Human Disease-Drug Network Based on Genomic Expression Profiles

• Published in: PloS one Vol. 4; no. 8; p. e6536
• Main Authors: Hu, Guanghui, Agarwal, Pankaj
• Format: Journal Article
• Language: English
• Published: United States Public Library of Science 06.08.2009; Public Library of Science (PLoS)

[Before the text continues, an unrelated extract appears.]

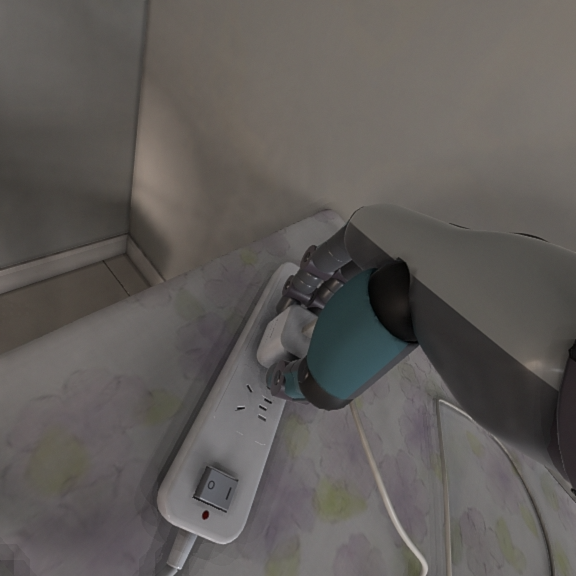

• Subjects: Apoptosis; Automation; Bipolar disorder; Cancer; Cancer therapies; Carcinogens; Chemotherapy; Cocaine; Computational Biology/Genomics; Crohn's Disease; Databases, Genetic; Datasets; Daunorubicin; Deoxyribonucleic acid; Dermatology; Disease; Diseases; DNA; DNA damage; DNA fragmentation; Drug discovery; Drugs; Gene expression; Gene Expression Profiling; Gene Expression Regulation - drug effects; Genes; Genetic research; Genetics and Genomics/Bioinformatics; Genetics and Genomics/Gene Expression; Genome, Human; Genomes; Genomics; Heart attacks; Hereditary spastic paraplegia; Humans; Huntington's disease; Keratosis; Liver cancer; Lobeline; Metabolites; Methamphetamine; Oligonucleotide Array Sequence Analysis; Pediatrics; Side effects; Squamous cell carcinoma; Studies; Tamoxifen; Target recognition; Type 2 diabetes; United States > US; Pennsylvania
• ISSN: 1932-6203; 1932-6203
• DOI: 10.1371/journal.pone.0006536

Drug repositioning offers the possibility of faster development times and reduced risks in drug discovery. With the rapid development of high-throughput technologies and ever-increasing accumulation of whole genome-level datasets, an increasing number of diseases and drugs can be comprehensively characterized by the changes they induce in gene expression, protein, metabolites and phenotypes. We performed a systematic, large-scale analysis of genomic expression profiles of human diseases and drugs to create a disease-drug network. A network of 170,027 significant interactions was extracted from the approximately 24.5 million comparisons between approximately 7,000 publicly available transcriptomic profiles. The network includes 645 disease-disease, 5,008 disease-drug, and 164,374 drug-drug relationships. At least 60% of the disease-disease pairs were in the same disease area as determined by the Medical Subject Headings (MeSH) disease classification tree. The remaining can drive a molecular level nosology by discovering relationships between seemingly unrelated diseases, such as a connection between bipolar disorder and hereditary spastic paraplegia, and a connection between actinic keratosis and cancer. Among the 5,008 disease-drug links, connections with negative scores suggest new indications for existing drugs, such as the use of some antimalaria drugs for Crohn's disease, and a variety of existing drugs for Huntington's disease; while the positive scoring connections can aid in drug side effect identification, such as tamoxifen's undesired carcinogenic property. From the approximately 37K drug-drug relationships, we discover relationships that aid in target and pathway deconvolution, such as 1) KCNMA1 as a potential molecular target of lobeline, and 2) both apoptotic DNA fragmentation and G2/M DNA damage checkpoint regulation as potential pathway targets of daunorubicin. We have automatically generated thousands of disease and drug expression profiles using GEO datasets, and constructed a large scale disease-drug network for effective and efficient drug repositioning as well as drug target/pathway identification.